Kata kunci : MCS, Radar, Fase, karakteristik,
Abstract
Mesoscale Convective System (MCS) can very potentially cause bad weather in a region. Therefore, deeper understanding for this MCS is necessary so that can be used as a reference in the short-term forecast activities. Through radar, detailed description of this system can be seen properly. In the study, radar imagery used for identificating MCS in order to characteristic of MCS could be known in detail. This study conducted by dividing phase of MCS’s development with Coloumn Maximum product so that detailed characteristics of these phenomena can be found. Analysis of radar products such as Echobase, Echotop, Volume Velocity Processing, Vertical Integrated Liquid, Stormtrack, and Storm Structure Analysis then done in every phases of MCS. The results of MCS simulation show that MCS initiated in afternoon with unstable environment showed by CAPE value more than 1000 J/kg. Characteristics of each phase are different. These differences are caused by strength of vertical shear.
Keywords : MCS, radar, phase, characteristic
1. PENDAHULUAN
Cuaca buruk salah satunya diakibatkan oleh adanya sistem gugusan awan konvektif yang lebih luas dan memiliki siklus hidup yang lebih lama dari biasanya. Sistem gugusan awan konvektif yang luas ini berpotensi dalam menimbulkan area presipitasi yang luas juga sehingga berdampak lebih daripada sitem awan yang biasanya. Sistem gugusan awan konvektif
yang luas ini juga dikenal dengan nama Mesoscale Convective System (MCS).

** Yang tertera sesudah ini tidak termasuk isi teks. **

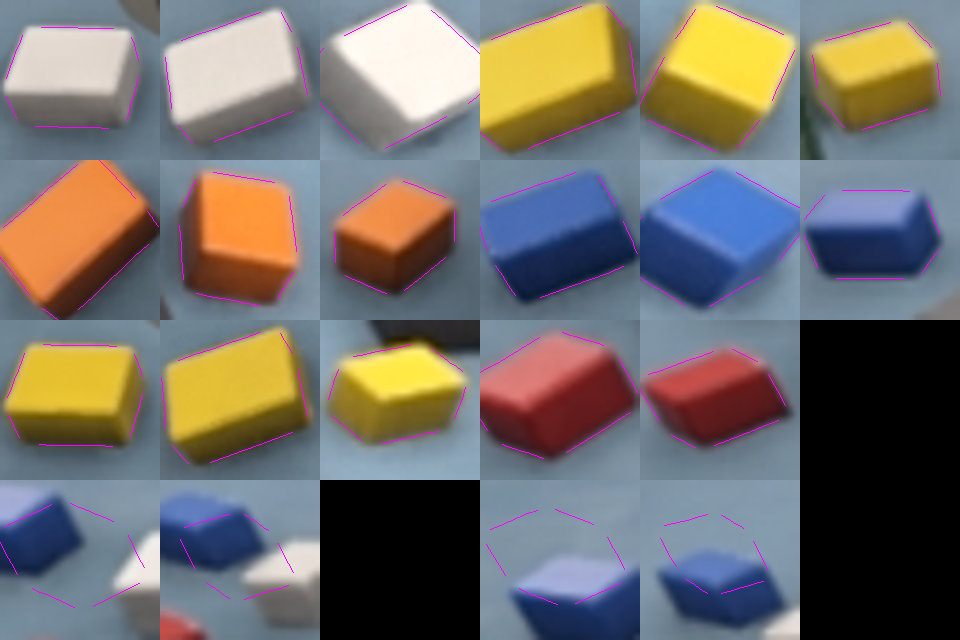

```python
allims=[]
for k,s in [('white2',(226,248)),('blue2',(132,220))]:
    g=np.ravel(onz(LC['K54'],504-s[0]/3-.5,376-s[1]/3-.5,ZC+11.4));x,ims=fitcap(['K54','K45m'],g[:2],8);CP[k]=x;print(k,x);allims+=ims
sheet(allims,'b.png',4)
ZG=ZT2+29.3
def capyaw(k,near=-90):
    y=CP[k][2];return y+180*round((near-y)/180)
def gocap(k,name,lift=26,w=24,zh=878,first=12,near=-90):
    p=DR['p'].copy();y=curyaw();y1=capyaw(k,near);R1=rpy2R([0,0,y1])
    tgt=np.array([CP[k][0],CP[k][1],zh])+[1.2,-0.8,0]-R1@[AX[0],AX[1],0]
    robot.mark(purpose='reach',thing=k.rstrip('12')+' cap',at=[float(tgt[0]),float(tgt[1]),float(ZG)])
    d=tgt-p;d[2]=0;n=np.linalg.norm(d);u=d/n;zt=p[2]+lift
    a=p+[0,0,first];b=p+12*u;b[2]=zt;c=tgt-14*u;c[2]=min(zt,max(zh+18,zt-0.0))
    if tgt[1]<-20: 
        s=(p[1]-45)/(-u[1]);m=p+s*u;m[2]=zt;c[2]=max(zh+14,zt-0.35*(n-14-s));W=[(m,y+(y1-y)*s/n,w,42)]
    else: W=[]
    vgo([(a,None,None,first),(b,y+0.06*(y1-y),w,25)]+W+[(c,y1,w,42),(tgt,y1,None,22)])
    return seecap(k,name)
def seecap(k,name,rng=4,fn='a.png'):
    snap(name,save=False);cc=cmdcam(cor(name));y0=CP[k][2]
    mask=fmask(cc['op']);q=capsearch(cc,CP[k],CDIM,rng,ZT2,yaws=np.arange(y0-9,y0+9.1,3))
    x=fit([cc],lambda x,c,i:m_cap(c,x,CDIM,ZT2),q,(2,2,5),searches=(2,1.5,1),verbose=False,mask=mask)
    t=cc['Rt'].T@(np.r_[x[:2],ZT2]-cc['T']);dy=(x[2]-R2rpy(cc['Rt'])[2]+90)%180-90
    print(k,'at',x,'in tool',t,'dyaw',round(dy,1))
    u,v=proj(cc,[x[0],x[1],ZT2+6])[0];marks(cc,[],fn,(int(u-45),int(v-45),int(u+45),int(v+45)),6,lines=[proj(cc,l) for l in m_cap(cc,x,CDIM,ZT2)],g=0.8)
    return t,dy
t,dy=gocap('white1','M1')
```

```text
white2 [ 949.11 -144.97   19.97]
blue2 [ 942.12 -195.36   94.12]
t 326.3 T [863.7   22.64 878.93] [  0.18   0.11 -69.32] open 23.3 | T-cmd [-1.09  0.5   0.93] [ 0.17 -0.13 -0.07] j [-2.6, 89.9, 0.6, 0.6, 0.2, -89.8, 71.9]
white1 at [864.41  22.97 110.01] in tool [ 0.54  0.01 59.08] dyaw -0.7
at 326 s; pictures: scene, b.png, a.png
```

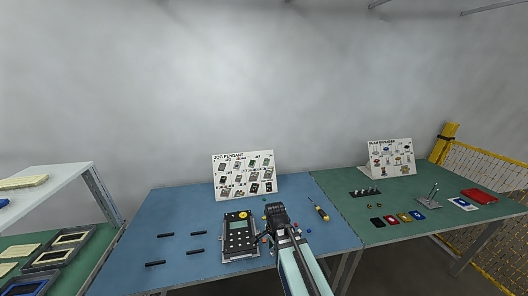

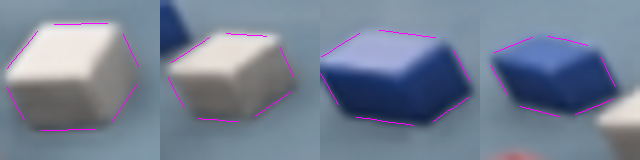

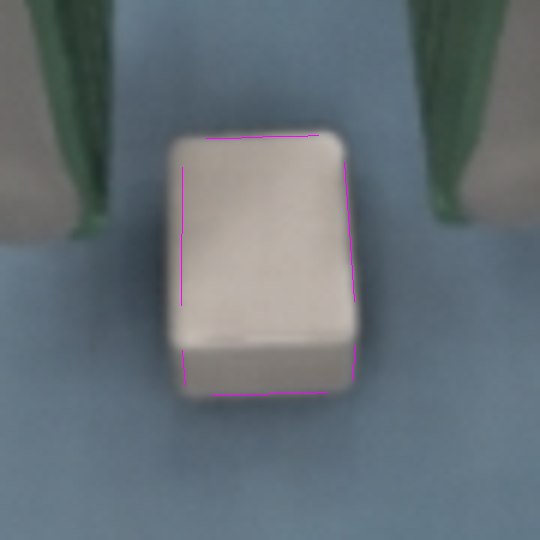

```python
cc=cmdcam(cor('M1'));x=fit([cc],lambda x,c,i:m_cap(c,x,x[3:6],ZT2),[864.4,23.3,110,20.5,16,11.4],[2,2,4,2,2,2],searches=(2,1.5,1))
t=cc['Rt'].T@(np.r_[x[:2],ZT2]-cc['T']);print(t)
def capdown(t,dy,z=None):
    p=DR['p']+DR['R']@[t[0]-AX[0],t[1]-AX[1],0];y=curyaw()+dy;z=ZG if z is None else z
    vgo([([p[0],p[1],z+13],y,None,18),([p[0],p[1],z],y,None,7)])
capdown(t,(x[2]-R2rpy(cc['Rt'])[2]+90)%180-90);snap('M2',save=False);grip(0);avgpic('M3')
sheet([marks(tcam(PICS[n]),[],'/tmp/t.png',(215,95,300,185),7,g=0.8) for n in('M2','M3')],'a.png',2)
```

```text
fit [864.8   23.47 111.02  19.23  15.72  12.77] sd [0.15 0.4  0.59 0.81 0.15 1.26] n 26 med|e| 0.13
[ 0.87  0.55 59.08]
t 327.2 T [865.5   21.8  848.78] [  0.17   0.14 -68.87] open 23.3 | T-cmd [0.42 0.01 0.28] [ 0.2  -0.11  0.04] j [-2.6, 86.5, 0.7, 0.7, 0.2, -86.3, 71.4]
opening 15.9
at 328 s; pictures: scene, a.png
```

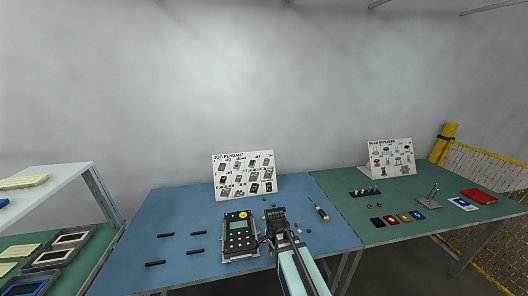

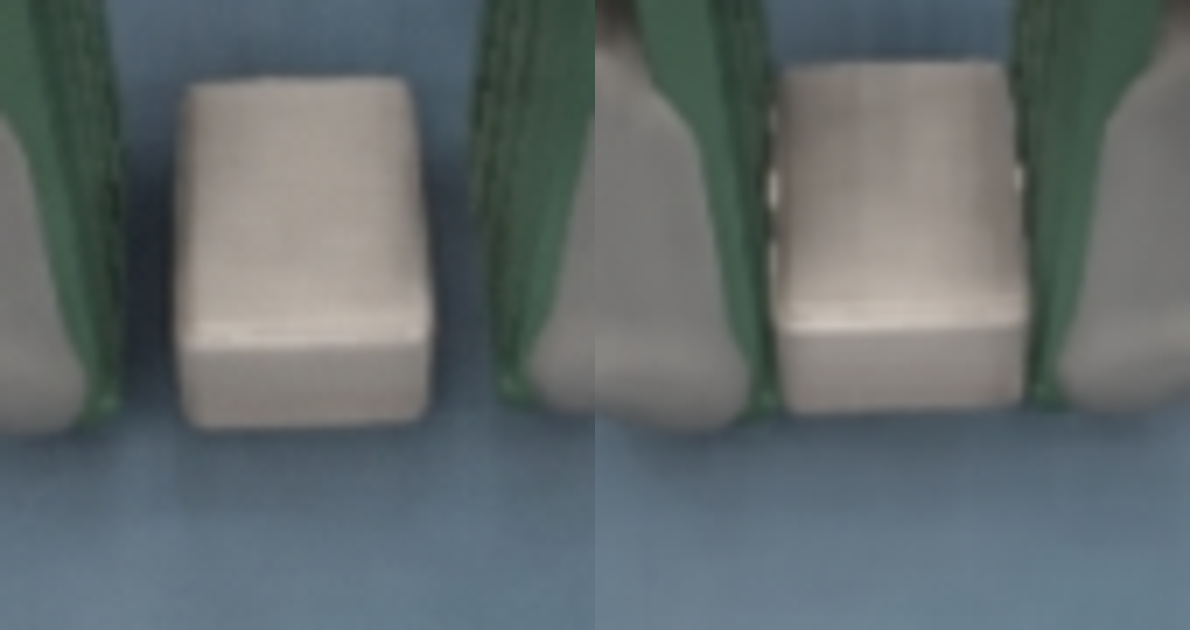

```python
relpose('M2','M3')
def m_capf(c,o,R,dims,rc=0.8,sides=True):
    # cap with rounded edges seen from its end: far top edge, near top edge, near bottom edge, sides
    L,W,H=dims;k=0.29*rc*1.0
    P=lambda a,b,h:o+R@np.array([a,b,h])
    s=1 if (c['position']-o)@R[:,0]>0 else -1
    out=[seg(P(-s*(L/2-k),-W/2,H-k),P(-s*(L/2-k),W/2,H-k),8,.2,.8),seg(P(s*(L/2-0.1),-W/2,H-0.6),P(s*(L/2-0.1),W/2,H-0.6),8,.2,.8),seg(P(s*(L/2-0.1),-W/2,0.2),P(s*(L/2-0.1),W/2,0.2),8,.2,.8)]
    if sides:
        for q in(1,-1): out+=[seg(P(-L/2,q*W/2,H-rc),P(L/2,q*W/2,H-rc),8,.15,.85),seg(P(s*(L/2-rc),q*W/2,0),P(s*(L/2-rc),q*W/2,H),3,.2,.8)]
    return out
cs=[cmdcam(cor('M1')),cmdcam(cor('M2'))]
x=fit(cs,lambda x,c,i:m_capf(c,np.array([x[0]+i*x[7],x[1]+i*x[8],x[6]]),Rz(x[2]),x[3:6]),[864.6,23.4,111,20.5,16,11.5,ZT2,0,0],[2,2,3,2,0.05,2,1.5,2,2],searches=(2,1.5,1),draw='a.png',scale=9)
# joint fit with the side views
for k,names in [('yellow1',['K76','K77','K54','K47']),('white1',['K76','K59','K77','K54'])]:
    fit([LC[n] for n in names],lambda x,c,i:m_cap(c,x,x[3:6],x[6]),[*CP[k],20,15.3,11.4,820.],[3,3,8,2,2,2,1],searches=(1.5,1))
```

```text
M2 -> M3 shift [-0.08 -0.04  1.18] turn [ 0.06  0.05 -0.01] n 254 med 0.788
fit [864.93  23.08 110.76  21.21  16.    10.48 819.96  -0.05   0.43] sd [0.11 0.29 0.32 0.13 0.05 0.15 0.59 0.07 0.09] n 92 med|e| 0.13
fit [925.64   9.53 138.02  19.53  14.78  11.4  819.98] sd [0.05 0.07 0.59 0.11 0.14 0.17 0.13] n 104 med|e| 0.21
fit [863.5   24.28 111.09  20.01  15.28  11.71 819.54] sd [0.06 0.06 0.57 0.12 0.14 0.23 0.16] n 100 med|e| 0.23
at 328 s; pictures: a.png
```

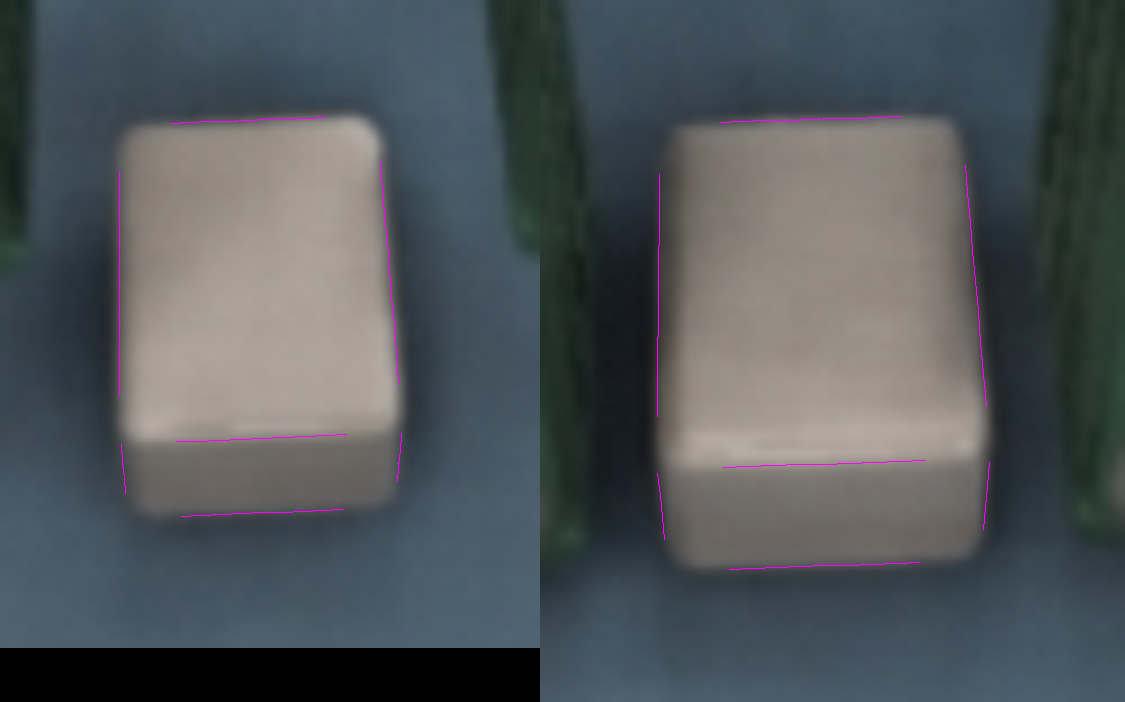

MCS merupakan badai multisel luas yang terdiri dari banyak sel-sel individual dengan jarak yang dekat antara satu dengan lainnya sehingga sel-sel tersebut berinteraksi dalam berbagai cara. Menurut COMET pad a tahun 2016, interaksi tersebut bisa berupa cold pool dan wind shear vertical serta Updraft dan wind shear vertical. Interaksi
2 cold pool dan wind shear vertical berpotensi
dalam menghasilkan atau mebentuk sel badai baru dengan syarat kekuatan dari shear dan cold poool seimbang. Kekuatan updraft suatu badai sebagian besar dipengaruhi oleh kondisi tidak stabilnya lingkungan yang bisa ditunjukan dengan nilai CAPE. Penjelasan interaksi selanjutnya dipaparkan oleh Weisman dan Klemp pada tahun 1981, jika struktur badai terinisiasi pada kondisi available buoyant energy dengan nilai 1000 - 3500 m2s-2, ditambah dengan kekuatan shear lemah maka akan menghasilkan short-lived single cell. Jika ditambah dengan low to moderate shear akan menghasilkan perkembangan yang mirip multicell, sedangkan moderate to high shear akan menghasilkan badai terpisah yang sebanding terhadap supercell.
Berbeda dengan multisel badai skala kecil, MCS mempunyai presipitasi stratiform (COMET, 2010). Pada citra radar, echo radar menampilkan pembagian presipitasi yang sangat jelas yang terdiri dari presipitasi konvektif dan presipitasi stratiform (Houze, 2004). Wilayah konvektif terdiri dari inti awan yang intens dan meluas secara vertikal, sedangkan wilayah sratiform lebih seragam (tetapi tidak sempurna) dilihat dari tekstur hujan ringannya.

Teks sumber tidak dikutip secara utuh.